Das Modell einer PDS-tolerierten Minderheitsregierung gab es 2001 auch im Land Berlin. Nachdem die große Koalition unter dem Regierenden Bürgermeister Eberhard Diepgen von der CDU an der Berliner Bankenaffäre gescheitert war, ließ sich Klaus Wowereit (SPD) im Abgeordnetenhaus zum Nachfolger wählen.
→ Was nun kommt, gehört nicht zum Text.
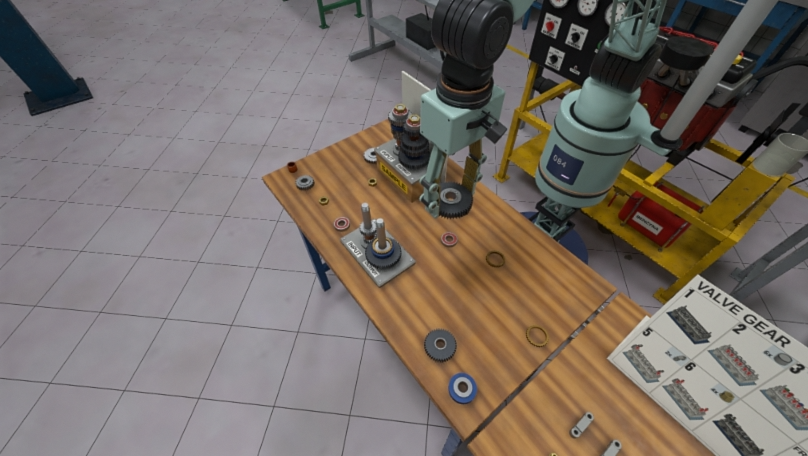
Er regierte einige Monate mit einer rot-grünen Minderheitsregierung, die von der PDS gestützt wurde.

Das war allerdings nicht der erste Minderheitssenat in Berlin. 1981 ließ sich Richard von Weizsäcker zum Regierenden Bürgermeister wählen, obwohl die CDU bei der damaligen Abgeordnetenhauswahl die absolute Mehrheit knapp verfehlt hatte. Weizsäcker hatte die Unterstützung einiger Abgeordneter von der FDP - die 1983 dann auch als Koalitionspartner in den Senat eintrat.

In Hessen verlor die SPD im Jahr 1982 auch wegen des Wahlerfolgs der Grünen ihre Regierungsmehrheit, daraufhin blieb Ministerpräsident Holger Börner geschäftsführend im Amt. Weil er aber keinen Haushalt durch den Landtag brachte, fanden im darauffolgenden Jahr Neuwahlen statt. Börner ließ sich dann von den Grünen tolerieren, 1985 kam dann die erste rot-grüne Koalition zustande.
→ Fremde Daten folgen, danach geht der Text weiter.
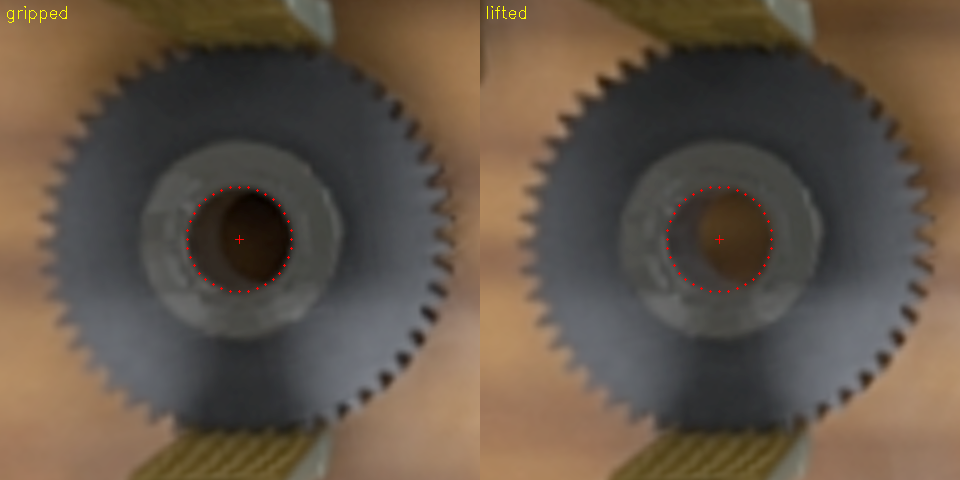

Die damalige SPD-Spitzenkandidatin Andrea Ypsilanti wollte nach der Landtagswahl in Hessen 2008 eine rot-grüne Minderheitsregierung bilden, die von der Linken toleriert wird. Das scheiterte jedoch an einigen SPD-Abgeordneten, die Ypsilanti die Gefolgschaft verweigerten und ankündigten, ihr bei der Wahl zur Ministerpräsidentin die Stimme zu verweigern. Schon 2009 kam es dann zu Neuwahlen in dem Bundesland.
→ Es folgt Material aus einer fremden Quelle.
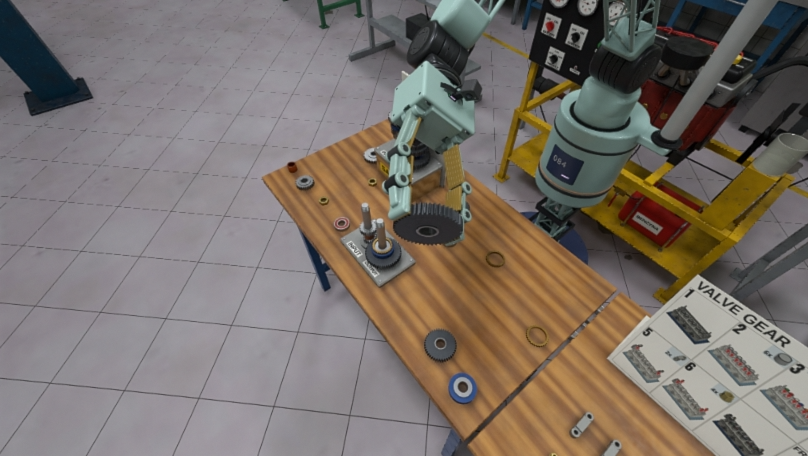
Auch Nordrhein-Westfalen hat bereits Erfahrung mit einer Minderheitsregierung: Nachdem bei der Landtagswahl 2010 die schwarz-gelbe Koalition unter Ministerpräsident Jürgen Rüttgers ihre Mehrheit verloren hatte, wurde eine rot-grüne Minderheitsregierung unter Hannelore Kraft gebildet. Diese hielt bis 2012. Dann kam es zu einer vorgezogenen Neuwahl, bei der Rot-Grün die Mehrheit errang.

Wie könnte es nach der Wahl in Thüringen weitergehen?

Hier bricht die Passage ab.